The only sound in the room was the clatter of motor drives as tycoon, Rupert — just-call-me-Prince-Charming — Henshawe’s press conference was hijacked by his fiancĂ©e, Lucy — I-feel-like-Cinderella — Bright as she tugged off her engagement ring and flung it at him.

‘Cheat!’

Every lens in the room zoomed in on the bright splash of blood where the huge diamond found its mark on Henshawe’s cheek.

The gathered press pack – city newsmen, financial pundits, television news teams - held their collective breath.

They’d been summoned to a full dress press conference by the Henshawe Corporation. Whatever Henshawe did was news. Good news if you were one of his shareholders. Bad news if you happened to be on the receiving end of one of his corporate raids. At least until recently.

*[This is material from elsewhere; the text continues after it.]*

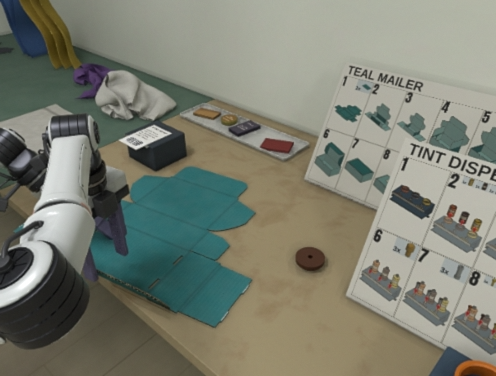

The news now was all been about how he’d changed. How, having met his “Cinderella”, he had been redeemed by love and was no longer Mr Nasty, but had been transformed into Prince Charming.

Boring.

This was much more like it.

‘Why?’ Lucy demanded, ignoring the cameras, the mikes, dangled overhead, pushed towards her face. The larger than life-sized images of herself, wearing her own, custom-made originals of the “Lucy B” fashions, being flashed across a screen. All she could see was the man on the podium. ‘Why did you do it?’

Stupid question. It was all there in the file she’d found. The one she’d was never meant to see. All laid out in black and white.

‘Lucy! Darling…’ Rupert’s voice was deceptively soft as, using the power of the microphone in front of him, he drowned out her demand to know why her? ‘These are busy people and they’ve got deadlines to meet. They’ve come to listen to the plans I’ve been making, we’ve been making for the future of the company,’ he stressed. ‘Not a domestic tiff.’

His smile was tender, all concern for her. It was familiar, reassuring and even now it would be so easy to be sucked in…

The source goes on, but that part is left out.